McCurdy-Davis relies upon skills and values from lessons learnt in St Catherine to succeed in the military.

"Growing up I learnt to respect everyone regardless of our differences, which is a big part of working on a ship," said McCurdy-Davis.

Boxer, a Wasp-class amphibious assault ship, commissioned February 11, 1995, is the sixth US ship to bear the name. The ship recently completed a scheduled maintenance availability and is preparing for upcoming operations.

Boxer's crew is made up of approximately 1,200 officers and enlisted personnel and can accommodate up to 1,800 marines. Amphibious assault ships transfer marines, equipment, and supplies and can support helicopters or other aircraft, according to navy officials. They also are capable of accessing 75 per cent of the world's beaches.

Serving in the navy means McCurdy-Davis is part of a world that is taking on new importance in America's focus on strengthening alliances, modernising capabilities, increasing capacities, and maintaining military readiness in support of the National Defense Strategy.

"We protect our country and our allies against threats and secure the maritime sea lanes," said McCurdy-Davis.

More than 90 per cent of all trade travels by sea, and fibre optic cables on the ocean floor carry 95 per cent of the world's international phone and Internet traffic.

Navy officials continue to emphasise that the prosperity and security of the United States is directly linked to ready sailors and a strong navy.

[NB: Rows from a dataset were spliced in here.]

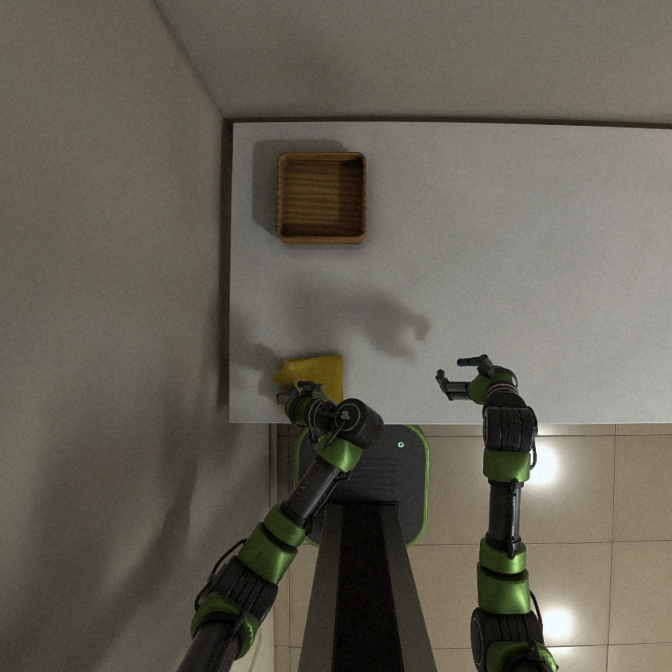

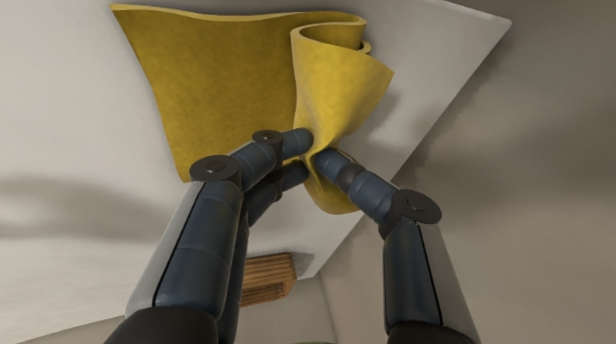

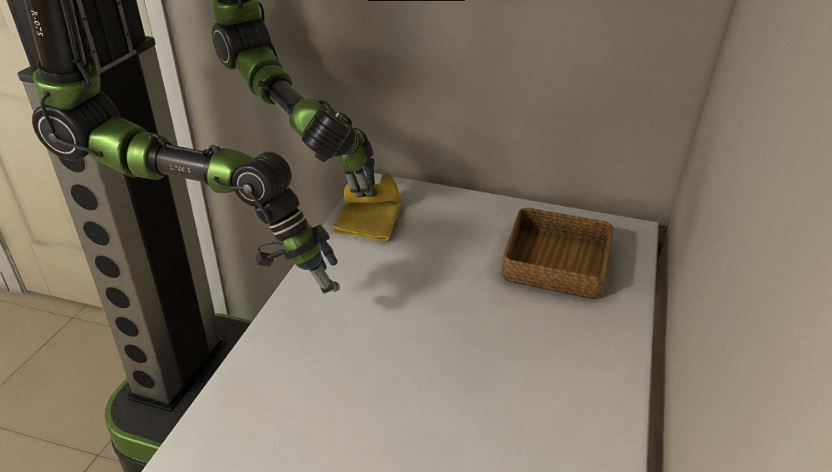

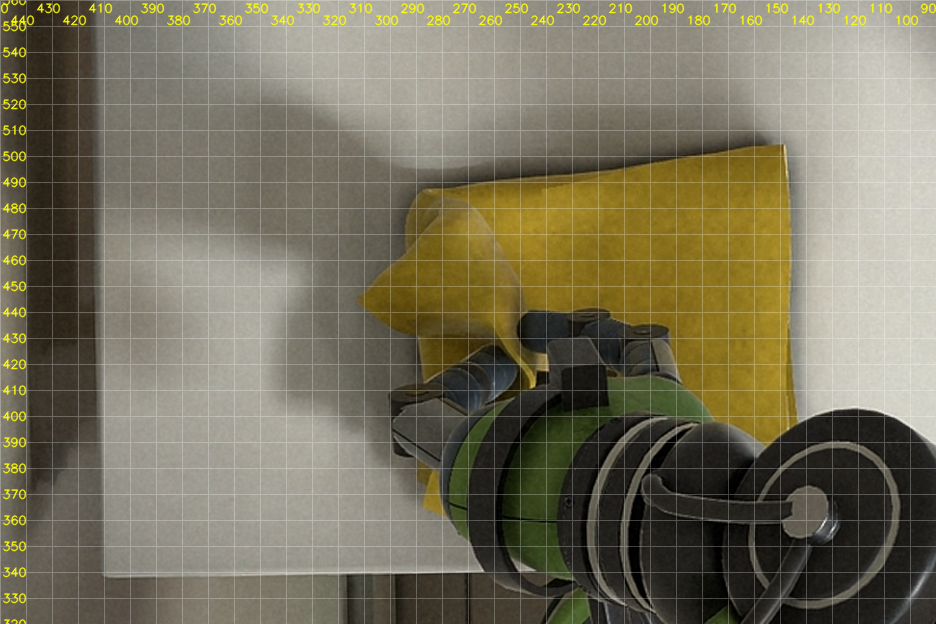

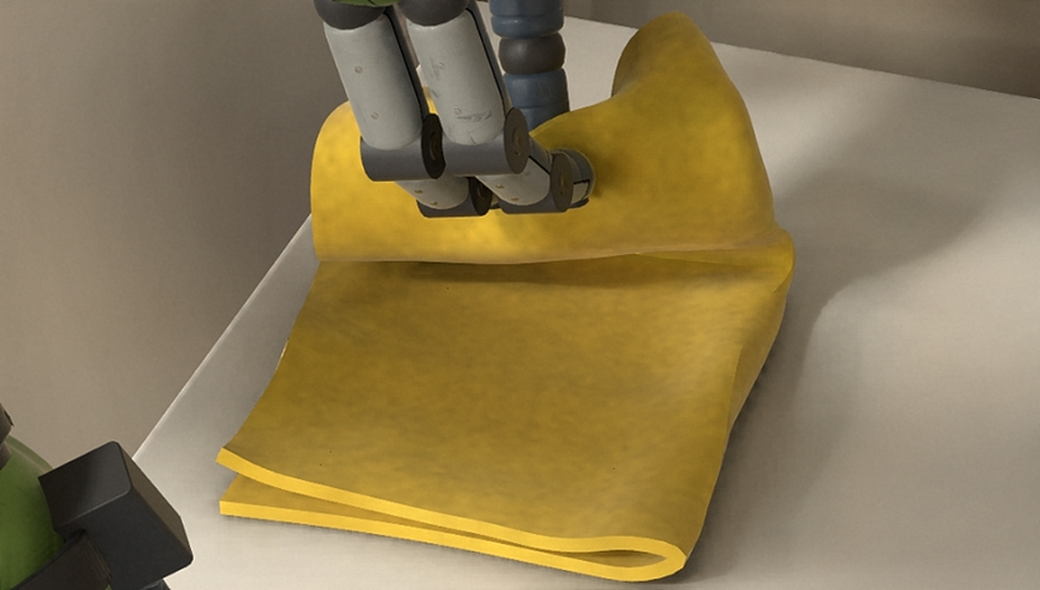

"Maintaining the world's best navy is an investment in the security and prosperity of the United States as well as the stability of our world," said Adm Mike Gilday, chief of naval operations."The US Navy – forward deployed and integrated with all elements of national power — deters conflict, strengthens our alliances and partnerships and guarantees free and open access to the world's oceans. As the United States responds to the security environment through integrated deterrence, our navy must continue to deploy forward and campaign with a ready, capable, combat-credible fleet."

"The Surface Force will continue to meet the challenge of strategic competition and respond to the realities of the modern security environment," said Commander of Naval Surface Forces Vice Adm Roy Kitchener. "Our efforts are critical to preserve freedom of the seas, deter aggression, and win wars."

Sailors like McCurdy-Davis have many opportunities to garner accomplishments during their military service.

"I earned my associate's degree in December 2020 and was promoted to petty officer third class three months later," said McCurdy-Davis. "I've also earned my surface and aviation warfare pins while working on this ship."

As McCurdy-Davis and other sailors continue to train and perform missions, they take pride in serving their country in the United States Navy.

"To me, serving in the navy means serving my fellow Americans," added McCurdy-Davis. "It's a privilege and an honour to do this work."